Bisherige Giftgas-Angriffe blieben ungeahndet

Der israelische Korrespondent Eldad Beck hat in der „Jüdischen Allgemeinen“ aufgezählt, dass Giftgas seit dem Zweiten Weltkrieg von Ägypten im Jemen, von Saddam Hussein gegen Kurden in Halabscha, während des Iran-Irak-Krieges von beiden Seiten und von syrischen Sondereinheiten in Darfur im Sudan eingesetzt worden sei. Die Welt habe zu all diesen Fällen geschwiegen. Beck schließt: „Israel darf sich niemals auf die Weltgemeinschaft oder den Westen verlassen.“
Effektiv wäre nach israelischer Ansicht ein schneller und schmerzhafter Schlag mit amerikanischen Marschflugkörpern gewesen. Dazu hätten die Amerikaner jederzeit die Fähigkeit, dank der Präsenz ihrer Kriegsschiffe im östlichen Mittelmeer . Barack Obama hätte als Präsident und Oberbefehlshaber zudem die Vollmacht, einen solchen Schlag zu befehlen. Doch sein langes Zögern und dann der Beschluss, den Kongress um Erlaubnis zu bitten, ließ die Wirkung einer amerikanischen Strafaktion verpuffen.
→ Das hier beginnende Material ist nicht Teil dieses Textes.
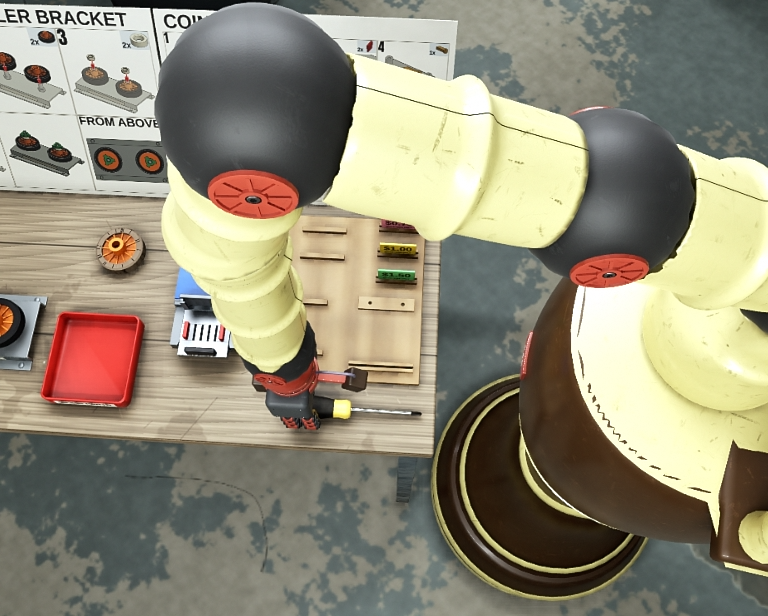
Marc Schulman vom Onlinedienst „Times of Israel“ erinnert daran, dass der Kongress in seiner Geschichte nur sechs Mal aufgefordert worden war, eine Kriegserklärung zu genehmigen, zuletzt 1941, vor dem Krieg gegen Japan und Nazi-Deutschland.
Zwecks Kriegsvorbereitung wurden die syrischen Staatsmedien gleichgeschaltet. Sie senden „patriotische Lieder“ zur Stärkung der Moral der heldenhaften syrischen Soldaten. Im syrischen Fernsehen wurde eine giftige Satire über den „Angsthasen“ im Weißen Haus gezeigt. Am Montag wurde zudem über weitere syrische Verstöße gegen das internationale Kriegsrecht berichtet, die selbst nicht in Washington und auch nicht bei Menschenrechtsorganisation wie Amnesty International große Beachtung finden werden. Gefangene Rebellen seien in leergeräumte syrische Militärlager verlegt worden, um als „menschliche Schutzschilde“ zu dienen, während Scudraketen und anderes Militärgerät in Schulen und in die Keller von Krankenhäusern gebracht worden seien, um sie vor amerikanischen Angriffen zu schützen.
Der Verlust amerikanischer Glaubwürdigkeit und der Fähigkeit zur Abschreckung ist in der ganzen arabischen Welt zu spüren. Als Beispiele seien hier genannt: das Stottern nach der Ermordung des US-Botschafters Christopher Stevens in Libyen, Obamas schneller Beschluss, Ägyptens Präsident Hosni Mubarak fallen zu lassen, die Diskussion, ob die Absetzung der Muslimbrüder in Ägypten ein Militärputsch war, und jetzt der zögerliche Umgang mit dem Giftgasangriff in Damaskus.
Es kursieren schon Analysen, wonach sich Obama und die Europäer mit den schlimmsten Feinden des Westens und seiner Werte wie Freiheit, Menschenrechte, Demokratie verbündet hätten. Die EU hat nur den „militärischen Arm“ der Hisbollah auf die Terrorliste gesetzt, nicht aber den politischen „Kopf“ dieser Organisation. Und die Amerikaner helfen Al-Qaida, Islamisten, Dschihadisten, Muslimbrüdern und Anderen in Ägypten, indem sie die ägyptischen Militärs strafen.
Partner des Westens, neben Israel auch Jordanien, Saudi-Arabien, die Öl-Emirate und asiatische Länder wie Indien, Japan oder Südkorea, können sich kaum noch auf ihre strategischen Bündnisse mit dem „Westen“ verlassen.